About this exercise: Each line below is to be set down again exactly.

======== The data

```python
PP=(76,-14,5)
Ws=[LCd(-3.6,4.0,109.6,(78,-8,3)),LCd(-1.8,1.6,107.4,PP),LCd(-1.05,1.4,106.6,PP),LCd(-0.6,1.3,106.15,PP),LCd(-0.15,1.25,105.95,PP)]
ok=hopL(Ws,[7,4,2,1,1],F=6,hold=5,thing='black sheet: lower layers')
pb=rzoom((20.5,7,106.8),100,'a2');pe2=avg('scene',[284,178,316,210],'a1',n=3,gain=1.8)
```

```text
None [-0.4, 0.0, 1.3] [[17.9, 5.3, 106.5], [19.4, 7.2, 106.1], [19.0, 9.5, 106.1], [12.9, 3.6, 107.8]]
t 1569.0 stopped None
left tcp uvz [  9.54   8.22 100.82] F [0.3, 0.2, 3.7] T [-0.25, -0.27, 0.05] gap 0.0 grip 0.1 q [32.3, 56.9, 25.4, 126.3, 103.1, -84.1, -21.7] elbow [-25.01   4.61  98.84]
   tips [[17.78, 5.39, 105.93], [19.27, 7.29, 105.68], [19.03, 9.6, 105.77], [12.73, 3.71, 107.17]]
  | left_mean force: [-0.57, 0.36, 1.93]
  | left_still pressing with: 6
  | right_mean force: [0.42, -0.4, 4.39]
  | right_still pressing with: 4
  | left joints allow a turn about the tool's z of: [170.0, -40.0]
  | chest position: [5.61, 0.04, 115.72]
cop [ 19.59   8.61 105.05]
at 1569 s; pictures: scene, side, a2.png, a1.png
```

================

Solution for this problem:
```python
PP=(76,-14,5)
Ws=[LCd(-3.6,4.0,109.6,(78,-8,3)),LCd(-1.8,1.6,107.4,PP),LCd(-1.05,1.4,106.6,PP),LCd(-0.6,1.3,106.15,PP),LCd(-0.15,1.25,105.95,PP)]
ok=hopL(Ws,[7,4,2,1,1],F=6,hold=5,thing='black sheet: lower layers')
pb=rzoom((20.5,7,106.8),100,'a2');pe2=avg('scene',[284,178,316,210],'a1',n=3,gain=1.8)
```

```text
None [-0.4, 0.0, 1.3] [[17.9, 5.3, 106.5], [19.4, 7.2, 106.1], [19.0, 9.5, 106.1], [12.9, 3.6, 107.8]]
t 1569.0 stopped None
left tcp uvz [  9.54   8.22 100.82] F [0.3, 0.2, 3.7] T [-0.25, -0.27, 0.05] gap 0.0 grip 0.1 q [32.3, 56.9, 25.4, 126.3, 103.1, -84.1, -21.7] elbow [-25.01   4.61  98.84]
   tips [[17.78, 5.39, 105.93], [19.27, 7.29, 105.68], [19.03, 9.6, 105.77], [12.73, 3.71, 107.17]]
  | left_mean force: [-0.57, 0.36, 1.93]
  | left_still pressing with: 6
  | right_mean force: [0.42, -0.4, 4.39]
  | right_still pressing with: 4
  | left joints allow a turn about the tool's z of: [170.0, -40.0]
  | chest position: [5.61, 0.04, 115.72]
cop [ 19.59   8.61 105.05]
at 1569 s; pictures: scene, side, a2.png, a1.png
```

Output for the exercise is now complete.